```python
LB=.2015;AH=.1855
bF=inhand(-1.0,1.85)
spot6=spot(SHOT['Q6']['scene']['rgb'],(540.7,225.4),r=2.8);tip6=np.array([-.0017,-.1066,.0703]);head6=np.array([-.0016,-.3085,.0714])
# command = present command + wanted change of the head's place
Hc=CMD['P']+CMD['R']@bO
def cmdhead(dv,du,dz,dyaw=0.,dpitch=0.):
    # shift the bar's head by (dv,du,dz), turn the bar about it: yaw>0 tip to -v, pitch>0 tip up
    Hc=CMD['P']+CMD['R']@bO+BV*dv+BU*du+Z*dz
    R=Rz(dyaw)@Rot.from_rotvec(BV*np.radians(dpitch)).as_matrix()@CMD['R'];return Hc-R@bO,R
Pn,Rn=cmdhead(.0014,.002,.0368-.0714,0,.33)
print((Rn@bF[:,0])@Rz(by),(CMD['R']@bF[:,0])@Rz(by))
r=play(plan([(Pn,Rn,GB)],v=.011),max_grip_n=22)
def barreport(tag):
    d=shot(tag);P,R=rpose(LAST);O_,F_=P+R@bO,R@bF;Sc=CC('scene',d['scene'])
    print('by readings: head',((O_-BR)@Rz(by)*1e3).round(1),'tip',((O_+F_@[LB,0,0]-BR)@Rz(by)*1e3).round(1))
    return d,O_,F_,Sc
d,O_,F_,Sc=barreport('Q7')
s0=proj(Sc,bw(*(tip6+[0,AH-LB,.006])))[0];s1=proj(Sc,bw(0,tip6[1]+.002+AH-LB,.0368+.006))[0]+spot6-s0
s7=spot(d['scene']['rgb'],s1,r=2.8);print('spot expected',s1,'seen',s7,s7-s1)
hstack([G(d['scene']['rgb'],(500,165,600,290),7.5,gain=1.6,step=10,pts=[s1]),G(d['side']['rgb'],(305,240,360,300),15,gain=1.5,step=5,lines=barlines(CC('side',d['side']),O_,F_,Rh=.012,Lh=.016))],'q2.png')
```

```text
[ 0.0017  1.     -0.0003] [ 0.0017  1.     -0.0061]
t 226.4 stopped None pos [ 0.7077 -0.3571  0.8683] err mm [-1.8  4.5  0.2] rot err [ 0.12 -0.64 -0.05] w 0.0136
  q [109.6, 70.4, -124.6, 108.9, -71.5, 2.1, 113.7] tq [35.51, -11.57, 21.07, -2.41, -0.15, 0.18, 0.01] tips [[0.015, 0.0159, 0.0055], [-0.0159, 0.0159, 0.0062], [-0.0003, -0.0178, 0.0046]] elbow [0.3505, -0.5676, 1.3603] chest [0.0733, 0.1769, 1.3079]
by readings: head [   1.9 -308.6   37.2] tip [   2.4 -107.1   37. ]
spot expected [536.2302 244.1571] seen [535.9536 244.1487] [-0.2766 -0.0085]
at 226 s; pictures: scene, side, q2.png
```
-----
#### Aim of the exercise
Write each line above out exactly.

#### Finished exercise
```python
LB=.2015;AH=.1855
bF=inhand(-1.0,1.85)
spot6=spot(SHOT['Q6']['scene']['rgb'],(540.7,225.4),r=2.8);tip6=np.array([-.0017,-.1066,.0703]);head6=np.array([-.0016,-.3085,.0714])
# command = present command + wanted change of the head's place
Hc=CMD['P']+CMD['R']@bO
def cmdhead(dv,du,dz,dyaw=0.,dpitch=0.):
    # shift the bar's head by (dv,du,dz), turn the bar about it: yaw>0 tip to -v, pitch>0 tip up
    Hc=CMD['P']+CMD['R']@bO+BV*dv+BU*du+Z*dz
    R=Rz(dyaw)@Rot.from_rotvec(BV*np.radians(dpitch)).as_matrix()@CMD['R'];return Hc-R@bO,R
Pn,Rn=cmdhead(.0014,.002,.0368-.0714,0,.33)
print((Rn@bF[:,0])@Rz(by),(CMD['R']@bF[:,0])@Rz(by))
r=play(plan([(Pn,Rn,GB)],v=.011),max_grip_n=22)
def barreport(tag):
    d=shot(tag);P,R=rpose(LAST);O_,F_=P+R@bO,R@bF;Sc=CC('scene',d['scene'])
    print('by readings: head',((O_-BR)@Rz(by)*1e3).round(1),'tip',((O_+F_@[LB,0,0]-BR)@Rz(by)*1e3).round(1))
    return d,O_,F_,Sc
d,O_,F_,Sc=barreport('Q7')
s0=proj(Sc,bw(*(tip6+[0,AH-LB,.006])))[0];s1=proj(Sc,bw(0,tip6[1]+.002+AH-LB,.0368+.006))[0]+spot6-s0
s7=spot(d['scene']['rgb'],s1,r=2.8);print('spot expected',s1,'seen',s7,s7-s1)
hstack([G(d['scene']['rgb'],(500,165,600,290),7.5,gain=1.6,step=10,pts=[s1]),G(d['side']['rgb'],(305,240,360,300),15,gain=1.5,step=5,lines=barlines(CC('side',d['side']),O_,F_,Rh=.012,Lh=.016))],'q2.png')
```

```text
[ 0.0017  1.     -0.0003] [ 0.0017  1.     -0.0061]
t 226.4 stopped None pos [ 0.7077 -0.3571  0.8683] err mm [-1.8  4.5  0.2] rot err [ 0.12 -0.64 -0.05] w 0.0136
  q [109.6, 70.4, -124.6, 108.9, -71.5, 2.1, 113.7] tq [35.51, -11.57, 21.07, -2.41, -0.15, 0.18, 0.01] tips [[0.015, 0.0159, 0.0055], [-0.0159, 0.0159, 0.0062], [-0.0003, -0.0178, 0.0046]] elbow [0.3505, -0.5676, 1.3603] chest [0.0733, 0.1769, 1.3079]
by readings: head [   1.9 -308.6   37.2] tip [   2.4 -107.1   37. ]
spot expected [536.2302 244.1571] seen [535.9536 244.1487] [-0.2766 -0.0085]
at 226 s; pictures: scene, side, q2.png
```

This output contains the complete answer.